I would write much more about all of this, but it is time for bed. I really, really, need to pull it together, face the music, take my lumps, and move on with school and the rest of this term. I hope that I can salvage some of it. Even if I can, I will still have a lot of work to do, and I am hoping that maybe when I get into the lab, and start making progress on my work, the thin and whispery tendrils of hope will creep in again and I will pull out of my emotional nose-dive.

01 December 2009
Positive thinking is a must even at tough times. One way to do this is by being grateful with what we have and try to focus being optimistic so that good energy will arise.
Your link to that book makes me think that perhaps you're not very sincere in offering advice, maybe you're just another spammer.

I usually delete comments that direct people to items for sale because of the spam issue, but since what you said actually has some bearing to what I wrote, I'll leave it up. I may change my mind later, but right now, I am not sure. Deletion is still a possibility.


Addressing the comment specifically, no amount of positive thinking will ever change reality. To me, that is magic thinking, or as one my relatives might say, "just wishing something doesn't make it so."

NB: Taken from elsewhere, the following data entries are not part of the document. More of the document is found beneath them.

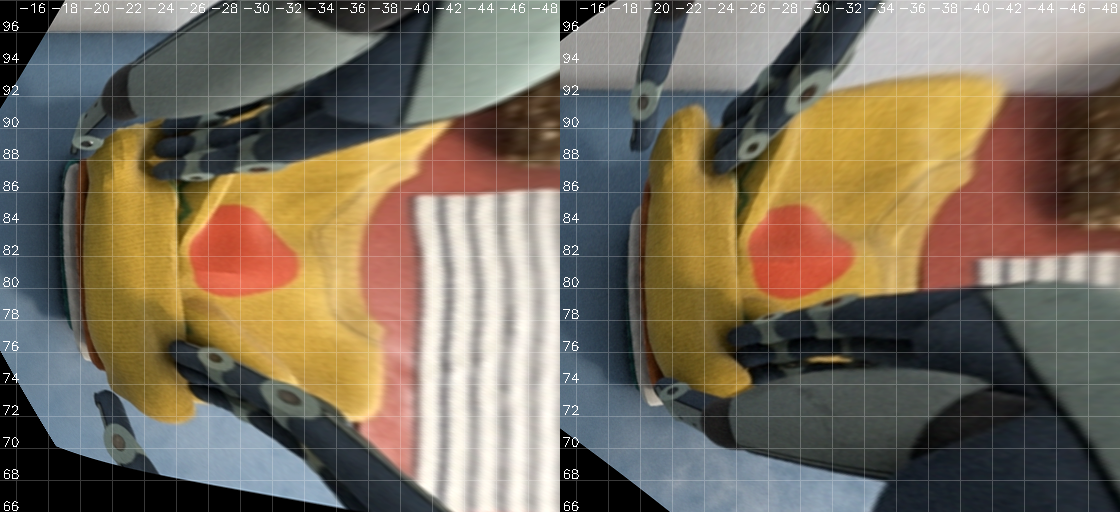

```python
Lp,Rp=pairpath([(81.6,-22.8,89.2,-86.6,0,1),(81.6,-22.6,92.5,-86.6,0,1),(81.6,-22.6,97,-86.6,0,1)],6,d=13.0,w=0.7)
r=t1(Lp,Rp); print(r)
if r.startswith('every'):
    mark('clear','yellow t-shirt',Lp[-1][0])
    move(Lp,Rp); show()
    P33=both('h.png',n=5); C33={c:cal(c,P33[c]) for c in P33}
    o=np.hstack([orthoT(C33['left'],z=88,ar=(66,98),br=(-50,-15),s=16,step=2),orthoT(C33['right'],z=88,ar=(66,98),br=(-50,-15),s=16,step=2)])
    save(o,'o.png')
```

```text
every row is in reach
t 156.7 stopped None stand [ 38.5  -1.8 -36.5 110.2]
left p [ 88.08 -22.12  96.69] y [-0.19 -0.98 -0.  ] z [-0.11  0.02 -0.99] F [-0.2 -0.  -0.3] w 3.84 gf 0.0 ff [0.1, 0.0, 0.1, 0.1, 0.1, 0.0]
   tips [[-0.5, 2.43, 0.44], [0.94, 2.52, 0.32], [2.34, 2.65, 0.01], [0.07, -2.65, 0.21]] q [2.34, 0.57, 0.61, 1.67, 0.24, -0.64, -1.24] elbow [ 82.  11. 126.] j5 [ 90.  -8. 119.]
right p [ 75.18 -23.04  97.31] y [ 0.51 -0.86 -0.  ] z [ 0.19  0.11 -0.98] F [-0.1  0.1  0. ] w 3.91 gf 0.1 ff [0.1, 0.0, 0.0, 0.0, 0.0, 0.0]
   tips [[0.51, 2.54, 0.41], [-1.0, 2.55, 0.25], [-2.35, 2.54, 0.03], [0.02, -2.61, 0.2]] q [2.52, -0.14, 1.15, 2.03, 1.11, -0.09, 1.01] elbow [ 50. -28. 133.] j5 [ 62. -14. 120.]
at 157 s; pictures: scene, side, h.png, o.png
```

My depression is a medical issue that is often controlled by medication (when I can get it.) No amount of positive thinking will ever increase the specific chemicals in my brain that I happen to lack. To suggest otherwise is essentially to say that my depression isn't real, isn't based in something as medically tangible as virus or a broken bone, is something that is purely imaginary.

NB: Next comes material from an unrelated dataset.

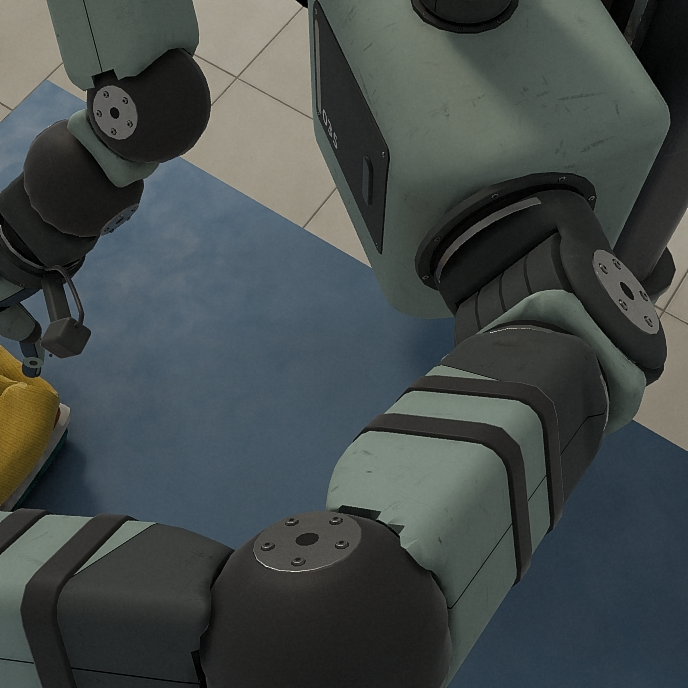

And I think that type of suggestion is very, very wrong, and even harmful to certain people with the same types of problems as me, but who might be more willing to believe in wishful thinking.

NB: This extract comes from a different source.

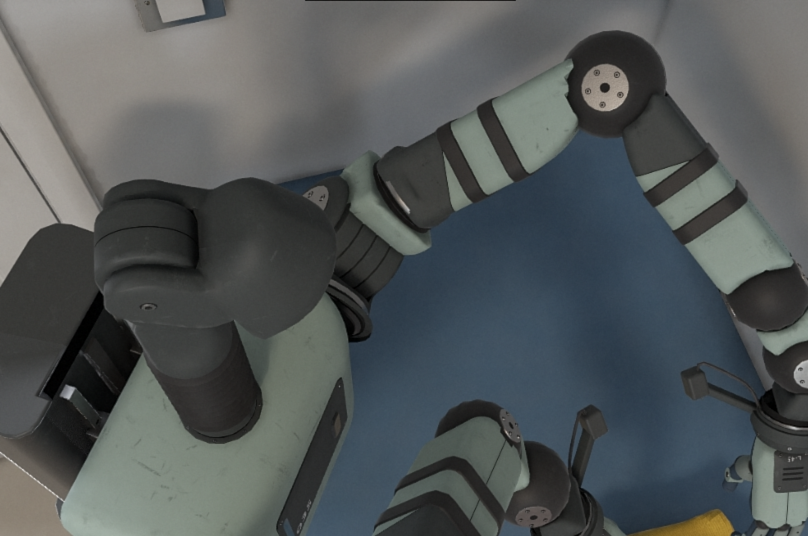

There is nothing wrong with hope, as long as hope doesn't erase practicality. Hope can be a strong motivator for change, but hope can also be a mere fantasy that offers no solutions, that works to prevent change.

And while I admit that hope alone might "sometimes" be a psychological balm against an internal struggle, the idea I am addressing in this post is one that says: thoughts alone can bring an outward material reward (non-internal) to those who think in a certain way. Essentially, the idea is that if I wish for five dollars, and somehow, the "Universe" brings me five dollars.

To suggest "positive thinking," that there is a "law of attraction," that will bring about change in an instance where the issue is something that can't be changed, cannot be bargained with, is often cruel. How many people, decent and honest people, have died thinking or hoping that they wouldn't. How many victims of the hurricane in New Orleans thought, "everything will work out soon enough, and we will be saved by someone," only to, in some cases, die. For me, there is plenty of evidence throughout the entire course of human history that ilustrates how positive thinking alone cannot not draw you benefits to the "universe."

Regardless, I respect that people can disagree on whether or not hope or positive thinking can make something bad actually better. I am definitely not one of those people, and if you genuinely are, that is okay with me. Live and let live. I share my opinions and you can share yours.

And yet. And yet, one last thing bothers me that I feel I should mention.

To earn a profit on a book that suggests something as harmful as magical thinking is, to my view, offensive and disgusting. One author decided to exploit someone else's "hope" to line their pockets with money by selling a book with such a bankrupt theory. An author consciously decided to enrich themselves off of what may be another person's suffering.

If this idea is so beneficial to other people, so revolutionary, why isn't the book being offered for free. If this idea worked (and I am convinced it doesn't), then it should be passed out to all the sick, poor, oppressed peoples of the world to make it a better place. And eliminating illness, poverty, and oppression would (or at least, should) be reward enough for anyone.